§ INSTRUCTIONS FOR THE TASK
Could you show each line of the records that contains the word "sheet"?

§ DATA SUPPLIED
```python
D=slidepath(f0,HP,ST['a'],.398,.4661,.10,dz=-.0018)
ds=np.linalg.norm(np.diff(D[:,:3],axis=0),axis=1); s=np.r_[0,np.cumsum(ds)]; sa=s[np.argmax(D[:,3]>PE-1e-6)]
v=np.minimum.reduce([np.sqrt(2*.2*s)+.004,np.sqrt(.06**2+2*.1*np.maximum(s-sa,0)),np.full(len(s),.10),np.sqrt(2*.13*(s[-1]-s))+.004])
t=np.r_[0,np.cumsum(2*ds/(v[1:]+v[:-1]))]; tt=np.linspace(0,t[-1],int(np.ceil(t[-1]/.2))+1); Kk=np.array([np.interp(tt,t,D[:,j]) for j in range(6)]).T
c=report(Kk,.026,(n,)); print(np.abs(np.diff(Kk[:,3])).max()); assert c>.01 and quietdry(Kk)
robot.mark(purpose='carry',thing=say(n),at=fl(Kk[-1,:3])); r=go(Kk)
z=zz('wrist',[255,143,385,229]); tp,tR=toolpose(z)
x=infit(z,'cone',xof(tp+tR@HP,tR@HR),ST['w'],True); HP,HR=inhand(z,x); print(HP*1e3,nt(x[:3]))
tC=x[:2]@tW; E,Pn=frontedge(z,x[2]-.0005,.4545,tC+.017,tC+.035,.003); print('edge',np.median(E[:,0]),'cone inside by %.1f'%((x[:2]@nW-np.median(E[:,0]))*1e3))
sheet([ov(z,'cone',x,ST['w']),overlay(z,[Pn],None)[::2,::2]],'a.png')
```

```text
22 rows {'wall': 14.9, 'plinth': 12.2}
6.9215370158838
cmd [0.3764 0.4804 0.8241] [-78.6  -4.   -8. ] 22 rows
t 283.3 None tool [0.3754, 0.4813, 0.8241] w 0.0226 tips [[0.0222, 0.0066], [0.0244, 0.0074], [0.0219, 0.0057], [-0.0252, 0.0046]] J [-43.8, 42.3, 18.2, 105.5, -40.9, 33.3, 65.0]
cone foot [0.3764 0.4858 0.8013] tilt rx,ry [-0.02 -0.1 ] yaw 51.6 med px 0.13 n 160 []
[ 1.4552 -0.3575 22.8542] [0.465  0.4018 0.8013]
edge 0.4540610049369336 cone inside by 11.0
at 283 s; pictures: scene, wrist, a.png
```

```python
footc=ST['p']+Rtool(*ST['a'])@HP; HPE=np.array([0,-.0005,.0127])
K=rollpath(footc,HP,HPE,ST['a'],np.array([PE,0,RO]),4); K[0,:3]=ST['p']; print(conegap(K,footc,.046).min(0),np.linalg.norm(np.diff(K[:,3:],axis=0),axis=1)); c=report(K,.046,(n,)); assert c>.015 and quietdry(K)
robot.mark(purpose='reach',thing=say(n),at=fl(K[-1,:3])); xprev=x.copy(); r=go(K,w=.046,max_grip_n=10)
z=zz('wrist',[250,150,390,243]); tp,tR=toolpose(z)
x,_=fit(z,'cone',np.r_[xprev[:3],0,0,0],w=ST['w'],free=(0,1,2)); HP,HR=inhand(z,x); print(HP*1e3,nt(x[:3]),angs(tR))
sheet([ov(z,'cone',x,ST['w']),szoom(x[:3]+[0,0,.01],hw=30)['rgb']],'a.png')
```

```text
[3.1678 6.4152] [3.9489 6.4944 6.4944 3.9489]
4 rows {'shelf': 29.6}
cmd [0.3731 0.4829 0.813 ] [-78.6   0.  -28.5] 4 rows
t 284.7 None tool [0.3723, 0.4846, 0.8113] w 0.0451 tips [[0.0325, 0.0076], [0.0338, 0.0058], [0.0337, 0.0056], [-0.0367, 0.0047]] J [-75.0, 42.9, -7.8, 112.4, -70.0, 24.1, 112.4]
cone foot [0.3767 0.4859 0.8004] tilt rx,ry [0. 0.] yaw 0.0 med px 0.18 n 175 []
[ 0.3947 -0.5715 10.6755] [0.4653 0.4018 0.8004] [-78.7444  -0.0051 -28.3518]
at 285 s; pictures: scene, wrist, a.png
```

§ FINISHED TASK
sheet([ov(z,'cone',x,ST['w']),overlay(z,[Pn],None)[::2,::2]],'a.png')
sheet([ov(z,'cone',x,ST['w']),szoom(x[:3]+[0,0,.01],hw=30)['rgb']],'a.png')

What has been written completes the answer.